Henry topping out on Chimes of Freedom (E2 5b)

In the pub that night we had heard that Mowing Word's bird ban had been lifted so we headed there and straight for more classics. A great day was had climbing Blowin' in the Wind (HVS 5a), Stand by to Boogie (E3 5c), Sealhunt (E1 5b), Chimes of Freedom (E2 5b) and Heart of Darkness/New Morning (E1 5b). Most of these routes cover some impressive ground for the grades above a beautiful sea. One poor chap went for a swim to retrieve his dropped boot, it looked nice and refreshing.

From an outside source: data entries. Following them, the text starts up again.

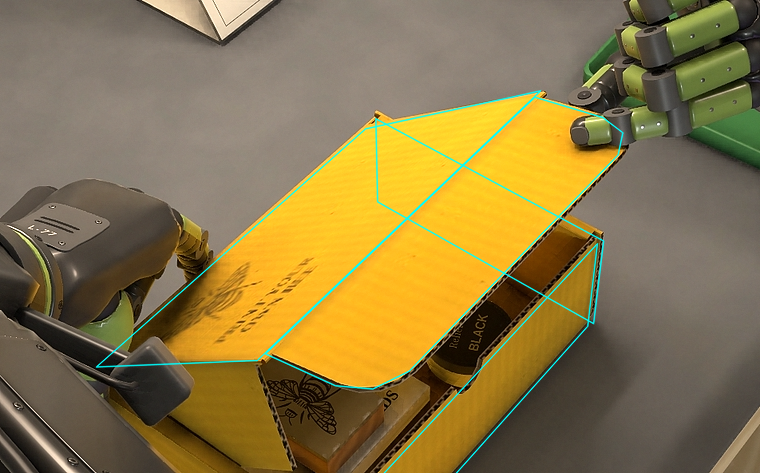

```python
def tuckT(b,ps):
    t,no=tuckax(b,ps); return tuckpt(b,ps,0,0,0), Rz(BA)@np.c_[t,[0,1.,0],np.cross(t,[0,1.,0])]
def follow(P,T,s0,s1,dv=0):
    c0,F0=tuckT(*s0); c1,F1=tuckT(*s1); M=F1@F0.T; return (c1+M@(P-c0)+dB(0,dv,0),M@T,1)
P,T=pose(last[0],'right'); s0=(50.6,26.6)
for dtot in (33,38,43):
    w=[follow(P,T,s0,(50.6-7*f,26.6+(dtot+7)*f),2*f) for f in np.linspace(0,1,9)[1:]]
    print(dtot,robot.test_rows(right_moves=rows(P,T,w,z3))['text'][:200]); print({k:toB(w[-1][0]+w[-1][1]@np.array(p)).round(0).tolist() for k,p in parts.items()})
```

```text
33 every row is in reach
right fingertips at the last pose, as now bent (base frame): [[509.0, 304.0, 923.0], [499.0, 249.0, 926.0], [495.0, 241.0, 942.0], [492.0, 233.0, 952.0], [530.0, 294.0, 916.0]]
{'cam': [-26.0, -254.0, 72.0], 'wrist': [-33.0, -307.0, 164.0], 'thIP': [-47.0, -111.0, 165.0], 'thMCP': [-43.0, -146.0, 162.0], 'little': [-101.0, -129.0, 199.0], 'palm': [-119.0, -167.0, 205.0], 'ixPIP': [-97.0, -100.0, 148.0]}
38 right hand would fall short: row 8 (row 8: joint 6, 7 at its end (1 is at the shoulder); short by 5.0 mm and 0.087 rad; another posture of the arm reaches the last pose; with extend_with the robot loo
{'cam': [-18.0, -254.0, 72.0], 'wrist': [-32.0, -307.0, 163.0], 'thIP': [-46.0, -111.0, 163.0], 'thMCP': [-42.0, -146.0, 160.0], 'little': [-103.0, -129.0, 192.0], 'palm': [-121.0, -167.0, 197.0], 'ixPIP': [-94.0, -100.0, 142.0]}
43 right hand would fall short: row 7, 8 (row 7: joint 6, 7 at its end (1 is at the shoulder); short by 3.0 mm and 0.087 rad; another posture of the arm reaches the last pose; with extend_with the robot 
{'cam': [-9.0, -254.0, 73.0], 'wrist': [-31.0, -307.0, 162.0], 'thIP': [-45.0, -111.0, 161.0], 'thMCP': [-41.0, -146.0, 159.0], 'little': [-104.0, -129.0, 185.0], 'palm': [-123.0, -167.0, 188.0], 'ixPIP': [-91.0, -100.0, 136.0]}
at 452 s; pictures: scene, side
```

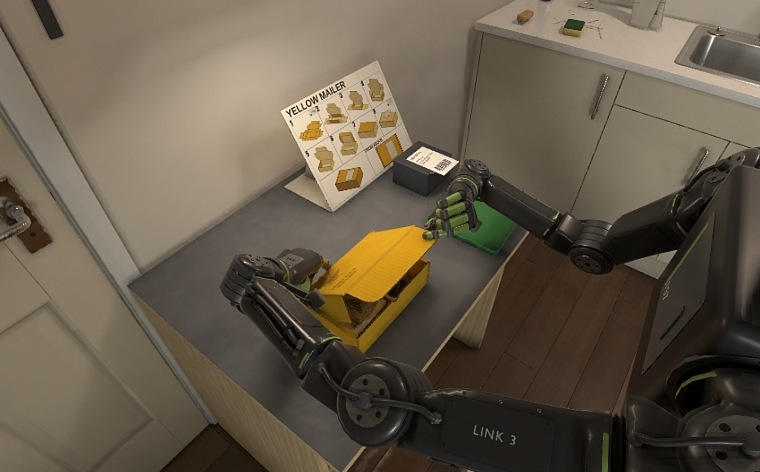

Heart of Darkness (E1 5b), Mowing Word

With a long drive home on the last day we opted for a close quick approach and chose St Govan's Head. We were blown away with the quality of the rock and climbing on The Arrow (E1 5b) and voted it pitch of the trip. Clean Hand Blues Band (E1 5b) felt a little tougher for the grade, as did Test Case (E3 5c) which did test me in the greasy heat. Deranged (E2 5b) was next followed by the steep and pushy No Mans Land (E4 5c). A final romp up War Games (E1 5b) finished the day and trip off nicely before the long drive home.

I only had to wait around another week until my next trip away, this time back with my normal climbing partner Aiden. We headed for North Wales this time and with reports of wet mountain crags we headed for Gogarth. It was again a lovely but strange weather day as we went in and out of sea mist and sunshine.

South Stack Lighthouse lurking in the sea mist

With high tide around 1pm we got straight to it and headed for the classic The Big Groove (E3 5c) which didn't disappoint. Aiden started the day well dropping my Nutbuster in the sea soon followed by a couple of small wires. Oh well, I work in a gear shop! We quickly climbed this even with a damp final pitch and headed back round for The Assasin (E3 5c). The middle pitch of this was incredible with perfect small holds up a blank(ish) wall.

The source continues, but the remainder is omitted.